Draco ritornò con il viso alla sua altezza, lasciando al posto delle labbra due dita che disegnavano intrecci squisiti sulla pelle appena sopra lo scollo della sua maglia, allargandolo per scendervi al di sotto in occasionali tocchi che raggiungevano la sommità di un seno per ritrarsi subito dopo, infiammandola di aspettativa.

«Non insopportabilmente» rispose, guardandola negli occhi, poi li richiuse tornando a baciarla e un morso impalpabile sulle labbra le diede contezza di quanto il loro scambio l'avesse acceso.

La prese per i fianchi per farla accomodare sulla cattedra e quella posizione solleticò piacevolmente la sua memoria al pari delle sensazioni tattili del momento. Una mano di lui la toccò, attraverso il tessuto sottile dei pantaloni, dal ginocchio fino alla piega in cui la coscia si congiungeva al tronco, arrestandosi a una vicinanza struggente.

Lei incrociò le gambe attorno al suo corpo per trarlo più vicino, una mano tirò un lembo della camicia fuori dai suoi pantaloni per percorrere la carne tesa dell'addome, verso il fianco e tornando indietro, i polpastrelli affondati nei muscoli contratti. Scese pigramente verso il basso solo per il gusto di osservare la reazione che lui avrebbe avuto alla sua provocazione, indovinata la direzione pericolosa che aveva intrapreso, in un luogo e in un tempo inappropriati – la porta chiusa non era sigillata con la magia, la lezione successiva sarebbe iniziata tra non molto e lei era pronta a porre tra loro la distanza opportuna non appena avesse sentito un rumore di passi approssimarsi. Infatti lui le bloccò il polso in una presa delicata ma ferrea e lo ricondusse all'altezza del suo torace.

«Non ora» la ammonì, il tono rovente, che le mandò caldi brividi lungo la schiena e un delizioso dolore all'altezza del ventre.

Per puro spirito di contraddizione Hermione sfilò il polso dalla sua stretta in modo brusco e colpì inavvertitamente il calderone poco distante, però senza versarne il contenuto.

Draco la rimproverò con un sorriso compiaciuto: «Non è mia intenzione lamentarmi, potresti solo essere meno irruente della scorsa volta? L'Amortentia mi serve per la prossima lezione.»

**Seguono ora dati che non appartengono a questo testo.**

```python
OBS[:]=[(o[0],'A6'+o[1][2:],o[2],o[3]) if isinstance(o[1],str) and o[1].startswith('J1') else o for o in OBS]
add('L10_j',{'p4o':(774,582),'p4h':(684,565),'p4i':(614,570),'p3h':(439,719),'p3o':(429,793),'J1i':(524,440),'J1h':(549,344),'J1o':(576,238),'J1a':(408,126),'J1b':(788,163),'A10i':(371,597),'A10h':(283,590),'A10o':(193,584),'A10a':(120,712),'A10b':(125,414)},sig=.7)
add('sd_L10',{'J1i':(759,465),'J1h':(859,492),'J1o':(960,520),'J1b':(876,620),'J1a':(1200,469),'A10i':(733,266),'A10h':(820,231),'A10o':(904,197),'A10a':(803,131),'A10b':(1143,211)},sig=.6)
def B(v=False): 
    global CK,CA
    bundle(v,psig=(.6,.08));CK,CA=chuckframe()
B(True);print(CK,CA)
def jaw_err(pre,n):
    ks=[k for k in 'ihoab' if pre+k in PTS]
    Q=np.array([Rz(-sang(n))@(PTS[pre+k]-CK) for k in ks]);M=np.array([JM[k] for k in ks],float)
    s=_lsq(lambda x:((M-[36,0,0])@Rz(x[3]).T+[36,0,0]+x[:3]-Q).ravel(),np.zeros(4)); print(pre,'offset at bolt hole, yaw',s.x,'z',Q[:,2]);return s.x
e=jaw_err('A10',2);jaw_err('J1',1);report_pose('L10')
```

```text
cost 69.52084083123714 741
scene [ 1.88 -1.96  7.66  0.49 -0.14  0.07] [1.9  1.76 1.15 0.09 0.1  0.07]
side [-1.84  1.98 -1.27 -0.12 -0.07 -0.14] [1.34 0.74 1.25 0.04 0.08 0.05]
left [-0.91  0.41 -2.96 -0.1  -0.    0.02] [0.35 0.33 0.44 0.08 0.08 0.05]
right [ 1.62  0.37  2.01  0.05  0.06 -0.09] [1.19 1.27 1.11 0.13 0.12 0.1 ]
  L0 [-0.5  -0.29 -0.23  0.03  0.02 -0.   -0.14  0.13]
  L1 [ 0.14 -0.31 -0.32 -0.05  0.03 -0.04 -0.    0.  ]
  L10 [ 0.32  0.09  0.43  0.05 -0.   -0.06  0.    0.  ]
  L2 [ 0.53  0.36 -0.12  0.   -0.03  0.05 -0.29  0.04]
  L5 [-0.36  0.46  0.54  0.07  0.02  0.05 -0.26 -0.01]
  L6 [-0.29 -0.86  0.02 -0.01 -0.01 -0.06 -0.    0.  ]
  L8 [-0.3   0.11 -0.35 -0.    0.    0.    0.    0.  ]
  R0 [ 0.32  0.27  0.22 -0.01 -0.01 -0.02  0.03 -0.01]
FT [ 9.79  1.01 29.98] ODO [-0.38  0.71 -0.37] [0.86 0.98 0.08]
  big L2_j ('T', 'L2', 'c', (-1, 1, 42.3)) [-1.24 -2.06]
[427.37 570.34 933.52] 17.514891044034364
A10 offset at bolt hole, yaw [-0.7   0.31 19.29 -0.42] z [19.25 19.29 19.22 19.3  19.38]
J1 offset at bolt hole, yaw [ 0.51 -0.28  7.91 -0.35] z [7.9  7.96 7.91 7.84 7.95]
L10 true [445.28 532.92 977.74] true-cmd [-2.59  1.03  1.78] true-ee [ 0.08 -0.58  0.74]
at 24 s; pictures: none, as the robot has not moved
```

Lei rispose con una smorfia analoga, divertita dallo scintillo nel suo sguardo. «Eppure mi pare di ricordare che fossi piuttosto irruente anche tu» lo rimbeccò.

«È solo colpa tua» disse, gli occhi fumosi, e lei si lasciò accusare da quella bocca, evitando di ribattere per offrirgli la sua dischiusa. Riportò i palmi sul corpo dell'uomo davanti a lei, sui candidi avambracci nudi, salendo sul tessuto serico che vestiva le braccia, le spalle, fino a cingergli il capo poggiandoli ai lati del collo.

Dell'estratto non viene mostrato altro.